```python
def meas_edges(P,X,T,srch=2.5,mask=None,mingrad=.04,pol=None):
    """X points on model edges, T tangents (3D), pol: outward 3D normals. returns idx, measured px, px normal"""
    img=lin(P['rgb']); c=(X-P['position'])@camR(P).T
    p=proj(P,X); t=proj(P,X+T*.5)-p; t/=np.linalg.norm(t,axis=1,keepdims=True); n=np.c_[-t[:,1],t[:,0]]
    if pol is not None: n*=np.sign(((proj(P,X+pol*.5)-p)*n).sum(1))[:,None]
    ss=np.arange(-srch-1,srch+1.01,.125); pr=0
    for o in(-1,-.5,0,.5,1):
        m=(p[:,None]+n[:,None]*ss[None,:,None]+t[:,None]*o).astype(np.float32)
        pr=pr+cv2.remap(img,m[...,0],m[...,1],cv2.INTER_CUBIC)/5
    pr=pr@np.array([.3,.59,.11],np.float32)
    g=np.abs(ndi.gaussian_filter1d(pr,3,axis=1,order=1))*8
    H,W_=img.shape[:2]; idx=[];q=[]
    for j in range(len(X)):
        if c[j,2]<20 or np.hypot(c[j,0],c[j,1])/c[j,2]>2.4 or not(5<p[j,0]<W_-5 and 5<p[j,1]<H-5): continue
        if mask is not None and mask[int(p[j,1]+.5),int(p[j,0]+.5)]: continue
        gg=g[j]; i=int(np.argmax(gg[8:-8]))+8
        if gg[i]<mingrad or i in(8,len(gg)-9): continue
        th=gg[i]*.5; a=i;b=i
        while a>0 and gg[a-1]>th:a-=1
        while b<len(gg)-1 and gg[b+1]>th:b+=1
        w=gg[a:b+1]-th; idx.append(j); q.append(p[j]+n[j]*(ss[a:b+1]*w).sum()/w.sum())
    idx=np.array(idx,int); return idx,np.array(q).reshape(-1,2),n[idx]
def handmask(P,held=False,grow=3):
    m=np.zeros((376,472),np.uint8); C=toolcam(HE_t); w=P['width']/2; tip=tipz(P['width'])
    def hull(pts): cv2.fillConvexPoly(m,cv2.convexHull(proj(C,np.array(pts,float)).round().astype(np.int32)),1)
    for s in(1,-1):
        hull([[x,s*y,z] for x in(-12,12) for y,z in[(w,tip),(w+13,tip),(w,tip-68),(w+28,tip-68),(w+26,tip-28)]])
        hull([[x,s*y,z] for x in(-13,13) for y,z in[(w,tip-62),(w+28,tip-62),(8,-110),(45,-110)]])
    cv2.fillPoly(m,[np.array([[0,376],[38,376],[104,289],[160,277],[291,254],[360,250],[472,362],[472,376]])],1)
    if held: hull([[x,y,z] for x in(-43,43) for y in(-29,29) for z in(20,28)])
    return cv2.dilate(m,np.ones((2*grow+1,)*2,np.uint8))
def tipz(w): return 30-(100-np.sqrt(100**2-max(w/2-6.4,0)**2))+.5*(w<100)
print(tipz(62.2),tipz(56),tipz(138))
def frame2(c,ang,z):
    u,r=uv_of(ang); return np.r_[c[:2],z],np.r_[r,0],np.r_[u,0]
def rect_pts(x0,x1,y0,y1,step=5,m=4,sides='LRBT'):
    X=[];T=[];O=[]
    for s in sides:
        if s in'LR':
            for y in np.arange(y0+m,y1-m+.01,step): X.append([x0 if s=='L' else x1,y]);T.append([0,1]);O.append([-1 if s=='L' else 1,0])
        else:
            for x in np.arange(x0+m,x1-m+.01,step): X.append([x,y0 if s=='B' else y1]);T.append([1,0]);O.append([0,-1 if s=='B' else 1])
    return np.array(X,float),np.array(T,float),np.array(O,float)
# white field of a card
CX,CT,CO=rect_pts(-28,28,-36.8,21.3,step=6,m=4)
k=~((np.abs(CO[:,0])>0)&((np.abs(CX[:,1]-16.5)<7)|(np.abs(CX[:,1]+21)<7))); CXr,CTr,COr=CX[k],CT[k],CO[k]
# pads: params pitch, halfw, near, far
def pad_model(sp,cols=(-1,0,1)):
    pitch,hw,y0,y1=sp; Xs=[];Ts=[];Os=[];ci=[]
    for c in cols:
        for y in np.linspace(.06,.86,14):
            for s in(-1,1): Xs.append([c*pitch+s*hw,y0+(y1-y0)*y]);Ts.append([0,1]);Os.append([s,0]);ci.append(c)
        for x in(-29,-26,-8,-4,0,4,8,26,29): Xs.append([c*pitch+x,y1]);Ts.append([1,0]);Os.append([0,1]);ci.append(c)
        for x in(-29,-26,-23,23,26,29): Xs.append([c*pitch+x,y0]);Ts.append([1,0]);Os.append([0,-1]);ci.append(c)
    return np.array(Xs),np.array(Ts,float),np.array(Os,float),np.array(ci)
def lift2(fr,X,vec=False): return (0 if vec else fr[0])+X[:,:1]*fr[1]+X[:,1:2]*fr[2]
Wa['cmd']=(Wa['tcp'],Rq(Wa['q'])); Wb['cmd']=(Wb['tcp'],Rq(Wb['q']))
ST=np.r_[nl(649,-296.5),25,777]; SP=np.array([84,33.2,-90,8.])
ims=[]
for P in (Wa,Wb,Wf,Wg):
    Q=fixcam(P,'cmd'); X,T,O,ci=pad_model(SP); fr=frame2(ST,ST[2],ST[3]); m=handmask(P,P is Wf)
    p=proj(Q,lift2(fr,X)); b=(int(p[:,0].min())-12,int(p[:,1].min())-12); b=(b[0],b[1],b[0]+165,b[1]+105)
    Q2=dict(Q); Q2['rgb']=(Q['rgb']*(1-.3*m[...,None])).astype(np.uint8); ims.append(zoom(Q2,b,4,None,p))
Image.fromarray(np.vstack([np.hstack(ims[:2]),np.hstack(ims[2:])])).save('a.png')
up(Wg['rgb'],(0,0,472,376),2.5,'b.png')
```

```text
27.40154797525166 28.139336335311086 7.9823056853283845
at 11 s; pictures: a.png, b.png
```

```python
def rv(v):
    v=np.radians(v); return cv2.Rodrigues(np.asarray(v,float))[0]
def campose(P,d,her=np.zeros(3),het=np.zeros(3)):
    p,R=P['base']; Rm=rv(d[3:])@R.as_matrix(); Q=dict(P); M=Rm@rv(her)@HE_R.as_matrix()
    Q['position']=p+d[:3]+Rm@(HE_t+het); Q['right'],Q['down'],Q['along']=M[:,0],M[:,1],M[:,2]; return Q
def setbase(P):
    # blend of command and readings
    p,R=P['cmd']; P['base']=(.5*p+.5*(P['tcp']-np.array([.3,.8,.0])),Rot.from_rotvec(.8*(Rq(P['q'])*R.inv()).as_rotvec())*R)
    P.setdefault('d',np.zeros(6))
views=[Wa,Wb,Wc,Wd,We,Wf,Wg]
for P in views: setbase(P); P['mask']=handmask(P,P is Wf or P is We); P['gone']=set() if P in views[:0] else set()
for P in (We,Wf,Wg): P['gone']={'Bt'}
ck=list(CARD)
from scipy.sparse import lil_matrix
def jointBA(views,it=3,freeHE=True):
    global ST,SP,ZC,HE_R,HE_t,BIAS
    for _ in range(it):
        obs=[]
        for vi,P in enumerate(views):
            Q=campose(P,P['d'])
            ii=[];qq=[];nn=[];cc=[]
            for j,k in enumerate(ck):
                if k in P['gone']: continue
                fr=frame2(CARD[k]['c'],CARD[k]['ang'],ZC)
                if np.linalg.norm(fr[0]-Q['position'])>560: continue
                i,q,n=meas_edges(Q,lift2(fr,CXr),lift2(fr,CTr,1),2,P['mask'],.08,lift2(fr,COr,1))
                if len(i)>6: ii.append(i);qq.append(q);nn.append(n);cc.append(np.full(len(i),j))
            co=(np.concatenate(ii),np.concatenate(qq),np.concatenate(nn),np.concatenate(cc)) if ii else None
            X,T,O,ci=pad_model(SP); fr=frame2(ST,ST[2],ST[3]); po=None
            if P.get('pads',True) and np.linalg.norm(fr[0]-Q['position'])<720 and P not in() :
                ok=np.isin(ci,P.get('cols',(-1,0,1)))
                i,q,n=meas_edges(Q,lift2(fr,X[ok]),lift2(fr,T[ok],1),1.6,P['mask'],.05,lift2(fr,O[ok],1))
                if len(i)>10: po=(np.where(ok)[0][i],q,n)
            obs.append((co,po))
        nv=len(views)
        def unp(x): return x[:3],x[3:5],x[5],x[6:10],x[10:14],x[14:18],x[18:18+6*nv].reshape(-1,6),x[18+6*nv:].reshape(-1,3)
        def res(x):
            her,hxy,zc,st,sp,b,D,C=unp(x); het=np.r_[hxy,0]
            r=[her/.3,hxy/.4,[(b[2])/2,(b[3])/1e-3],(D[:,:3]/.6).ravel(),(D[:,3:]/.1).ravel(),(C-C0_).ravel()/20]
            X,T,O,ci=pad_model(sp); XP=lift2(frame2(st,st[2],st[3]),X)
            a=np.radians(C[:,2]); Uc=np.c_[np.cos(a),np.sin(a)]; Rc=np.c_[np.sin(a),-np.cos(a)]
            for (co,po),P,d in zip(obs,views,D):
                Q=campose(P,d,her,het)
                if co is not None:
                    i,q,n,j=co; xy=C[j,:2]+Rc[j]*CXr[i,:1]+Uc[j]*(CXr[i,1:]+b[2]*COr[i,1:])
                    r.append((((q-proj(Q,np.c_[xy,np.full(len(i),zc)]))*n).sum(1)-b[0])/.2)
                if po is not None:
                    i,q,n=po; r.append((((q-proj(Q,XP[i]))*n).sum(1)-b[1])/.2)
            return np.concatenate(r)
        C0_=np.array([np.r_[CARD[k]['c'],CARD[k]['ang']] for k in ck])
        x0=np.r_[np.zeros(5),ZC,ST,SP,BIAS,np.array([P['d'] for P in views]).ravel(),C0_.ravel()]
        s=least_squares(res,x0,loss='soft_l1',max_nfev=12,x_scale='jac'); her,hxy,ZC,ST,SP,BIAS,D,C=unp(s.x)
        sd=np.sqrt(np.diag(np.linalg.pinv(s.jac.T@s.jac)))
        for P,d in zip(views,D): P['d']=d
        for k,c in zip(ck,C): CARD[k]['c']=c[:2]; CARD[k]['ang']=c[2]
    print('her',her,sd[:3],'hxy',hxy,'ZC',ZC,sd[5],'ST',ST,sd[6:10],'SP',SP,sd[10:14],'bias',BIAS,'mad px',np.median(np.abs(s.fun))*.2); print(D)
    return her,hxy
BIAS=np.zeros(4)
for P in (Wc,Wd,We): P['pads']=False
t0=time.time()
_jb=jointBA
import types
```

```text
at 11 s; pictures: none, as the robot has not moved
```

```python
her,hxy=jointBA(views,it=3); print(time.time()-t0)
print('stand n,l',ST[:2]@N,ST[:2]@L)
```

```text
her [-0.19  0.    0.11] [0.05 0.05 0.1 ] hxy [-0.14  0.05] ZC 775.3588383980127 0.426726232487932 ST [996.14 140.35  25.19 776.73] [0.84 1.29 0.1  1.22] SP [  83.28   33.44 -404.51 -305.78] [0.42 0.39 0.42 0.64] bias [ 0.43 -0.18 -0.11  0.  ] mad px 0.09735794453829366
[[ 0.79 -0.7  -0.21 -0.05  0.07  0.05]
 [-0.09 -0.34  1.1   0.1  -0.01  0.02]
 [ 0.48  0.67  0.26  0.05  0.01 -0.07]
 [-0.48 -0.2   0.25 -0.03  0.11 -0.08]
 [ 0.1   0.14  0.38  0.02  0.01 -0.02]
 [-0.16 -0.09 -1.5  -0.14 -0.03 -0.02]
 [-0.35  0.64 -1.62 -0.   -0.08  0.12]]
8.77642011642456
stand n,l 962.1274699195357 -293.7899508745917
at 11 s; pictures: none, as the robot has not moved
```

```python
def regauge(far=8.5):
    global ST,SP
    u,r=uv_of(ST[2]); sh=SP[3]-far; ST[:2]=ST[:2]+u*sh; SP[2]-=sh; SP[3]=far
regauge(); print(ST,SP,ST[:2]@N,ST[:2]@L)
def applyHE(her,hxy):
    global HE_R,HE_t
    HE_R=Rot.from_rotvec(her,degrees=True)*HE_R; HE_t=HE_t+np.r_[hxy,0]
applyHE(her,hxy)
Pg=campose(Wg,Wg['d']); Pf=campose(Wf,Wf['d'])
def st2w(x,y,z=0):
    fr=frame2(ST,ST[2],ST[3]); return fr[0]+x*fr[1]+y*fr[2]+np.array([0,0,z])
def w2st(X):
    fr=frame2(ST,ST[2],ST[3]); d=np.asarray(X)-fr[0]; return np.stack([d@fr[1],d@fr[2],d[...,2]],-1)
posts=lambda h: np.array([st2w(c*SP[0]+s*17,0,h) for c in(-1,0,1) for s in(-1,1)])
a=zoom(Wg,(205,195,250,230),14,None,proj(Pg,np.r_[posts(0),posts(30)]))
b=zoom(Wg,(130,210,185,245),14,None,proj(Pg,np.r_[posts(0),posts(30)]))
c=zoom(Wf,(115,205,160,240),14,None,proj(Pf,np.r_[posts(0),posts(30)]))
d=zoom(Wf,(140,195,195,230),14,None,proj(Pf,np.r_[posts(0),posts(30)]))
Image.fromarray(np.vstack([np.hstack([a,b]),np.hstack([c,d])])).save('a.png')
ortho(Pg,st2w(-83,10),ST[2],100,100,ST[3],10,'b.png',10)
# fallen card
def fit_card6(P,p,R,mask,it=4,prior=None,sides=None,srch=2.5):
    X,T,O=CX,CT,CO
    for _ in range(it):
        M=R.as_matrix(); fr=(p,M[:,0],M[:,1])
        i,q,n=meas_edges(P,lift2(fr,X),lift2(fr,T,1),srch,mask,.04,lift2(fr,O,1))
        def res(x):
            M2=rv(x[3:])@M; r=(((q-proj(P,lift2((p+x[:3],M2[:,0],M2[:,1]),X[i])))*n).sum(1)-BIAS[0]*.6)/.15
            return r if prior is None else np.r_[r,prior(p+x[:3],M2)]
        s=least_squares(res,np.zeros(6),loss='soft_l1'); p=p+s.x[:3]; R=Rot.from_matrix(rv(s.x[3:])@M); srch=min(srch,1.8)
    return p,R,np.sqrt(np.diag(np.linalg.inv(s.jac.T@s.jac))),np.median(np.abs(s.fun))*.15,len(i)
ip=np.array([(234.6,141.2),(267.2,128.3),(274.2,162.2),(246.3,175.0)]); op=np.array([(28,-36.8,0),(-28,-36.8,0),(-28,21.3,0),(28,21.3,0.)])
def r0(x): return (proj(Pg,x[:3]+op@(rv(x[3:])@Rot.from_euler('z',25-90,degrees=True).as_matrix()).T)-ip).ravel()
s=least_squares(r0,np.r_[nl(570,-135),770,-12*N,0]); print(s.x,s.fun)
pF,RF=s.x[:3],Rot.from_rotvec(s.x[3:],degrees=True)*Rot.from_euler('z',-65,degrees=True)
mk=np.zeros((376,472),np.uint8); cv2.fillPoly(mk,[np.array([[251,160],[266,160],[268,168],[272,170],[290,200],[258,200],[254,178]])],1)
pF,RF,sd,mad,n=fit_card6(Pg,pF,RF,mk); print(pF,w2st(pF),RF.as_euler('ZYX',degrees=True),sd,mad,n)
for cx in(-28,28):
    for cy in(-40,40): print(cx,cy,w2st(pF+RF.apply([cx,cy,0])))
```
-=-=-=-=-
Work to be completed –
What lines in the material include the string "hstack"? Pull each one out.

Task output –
Image.fromarray(np.vstack([np.hstack(ims[:2]),np.hstack(ims[2:])])).save('a.png')
Image.fromarray(np.vstack([np.hstack([a,b]),np.hstack([c,d])])).save('a.png')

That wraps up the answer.